Me levanto, ainda tremendo como uma vara verde.
- Poderia parar de falar por enigmas?
Os olhos dele se ascenderam.
- Você não entende, sua tola? Eu não fiz nada para você. Você mesma se condenou.  Agora leva cerejas no pulso.
Olho para a estranha tatuagem, que parecia brilhar.
Eu ainda não entendia.
- Estou sendo atencioso com você – explica ele. – Normalmente deixo a primeira noite acontecer sozinha... Mas te trouxe até aqui para assistir de camarote. De todas as maldições, essa é a minha favorita. Não é todo dia que uma linda jovem seduz um padre, sabia?
- Você não fala coisa com coisa, seu maluco! – Berro, pensando quais seriam minha chances se eu tirasse os sapatos e corresse.
- Mais respeito, por favor, reles mortal... Você está falando com Loki, o Senhor do Fogo!
Ele gargalha, erguendo os braços.
No mesmo minuto, um círculo de chamas se ergueu ao nosso redor.
Gritei, assustada.
- Certo, eu acredito! – Digo, em pânico. – Dormi com um padre e agora o diabo veio me assombrar. Mas... Oh, Deus... Eu me arrependo tanto, tanto, tanto... Juro que não queria fazer nada errado!
Ele riu ainda mais.
- Arrependida? Muitas antes de você se arrependeram, Cerejinha... E elas apenas serviram para virar lendas. Só que arrependimento não me vale de nada. Carregue o peso de uma noite de pecados... Para sempre!
Ele tinha um sorriso odioso e brilhante, e o fogo refletia nos olhos dele.

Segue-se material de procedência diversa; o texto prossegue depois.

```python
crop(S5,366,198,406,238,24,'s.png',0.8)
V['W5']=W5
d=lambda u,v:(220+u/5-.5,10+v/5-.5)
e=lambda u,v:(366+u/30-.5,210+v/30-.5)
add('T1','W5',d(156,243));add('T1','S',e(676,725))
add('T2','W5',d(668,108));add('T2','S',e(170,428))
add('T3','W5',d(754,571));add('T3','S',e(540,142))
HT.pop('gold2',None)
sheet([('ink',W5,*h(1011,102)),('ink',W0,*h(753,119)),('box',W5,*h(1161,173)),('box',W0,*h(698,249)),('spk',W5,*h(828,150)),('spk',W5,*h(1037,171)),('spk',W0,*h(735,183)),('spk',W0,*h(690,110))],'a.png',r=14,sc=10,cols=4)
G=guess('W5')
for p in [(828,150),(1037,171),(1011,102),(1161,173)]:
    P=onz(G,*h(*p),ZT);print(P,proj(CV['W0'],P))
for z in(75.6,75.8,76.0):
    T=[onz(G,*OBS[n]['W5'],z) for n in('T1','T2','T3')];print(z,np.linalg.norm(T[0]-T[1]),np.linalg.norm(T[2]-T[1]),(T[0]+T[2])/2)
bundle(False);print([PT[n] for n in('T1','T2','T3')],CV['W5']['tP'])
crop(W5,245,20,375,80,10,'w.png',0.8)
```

De repente, fazia todo o sentido que ele tivesse o cabelo cor de cinzas.
Ele gargalhava, e eu tentava pensar em alguma coisa.
Foi então que eu senti.
Senti queimar.
Mas não eram as chamas ao meu redor.
Era como se o fogo estivesse dentro de mim.
Começava no meu pulso, e o calor ia rasgando meus braços e descendo pelas minhas pernas.
Gritei.
Eu só queria que a dor parasse.
Só que, ao invés disso, piorou.
Me deitei no chão, ofegando, agarrando a grama com os dedos e olhando para o céu com poucas estrelas, me perguntando se eu ia mesmo morrer assim.
E então a coisa saiu completamente do controle.
Porque o fogo subiu para a minha cabeça, e eu senti que estava explodindo.
Mas, por algum milagre, eu ainda estava inteira.
E, apesar da quentura, a dor ia embora aos poucos.
Demorei um pouco para conseguir me levantar, ainda sentido o fogo em cada um dos meus membros.
Olhei para Loki.
Ele estava sério, agora, e segurava um espelho rústico com moldura de madeira entalhada.
Ainda tonta, me aproximei dele.
E fiquei em choque.
Meu rosto, meu cabelo... Tudo estava envolvido em fogo. Minha pele não estava queimada, apenas um rosto com óculos por trás das labaredas... E meu cabelo parecia ter vida própria, como serpentes incandescentes balançando ao vento.
Era realmente... Sobrenatural.
Alguma coisa dentro de mim se manifestou.
E eu vi o rosto que pegava fogo sorrir pelo espelho.
Loki também sorriu, nada angelical.
Ouvi um relincho, e quando me virei vi um grande cavalo negro saltar sobre as chamas e aterrissar ao meu lado.
Assim como o meu cabelo, a crina dele pegava fogo.
Passei as mãos pelo animal, satisfeita.
Mas eu não sabia por que diabos eu estava satisfeita, quase feliz! Era como se... Eu não fosse mais eu.
E estivesse perdendo o controle sobre mim mesma.
- E então – diz Loki, enquanto eu ficava cada vez mais confusa, com uma estranha empolgação me dominando. – Pronta para suas primeiras aventuras?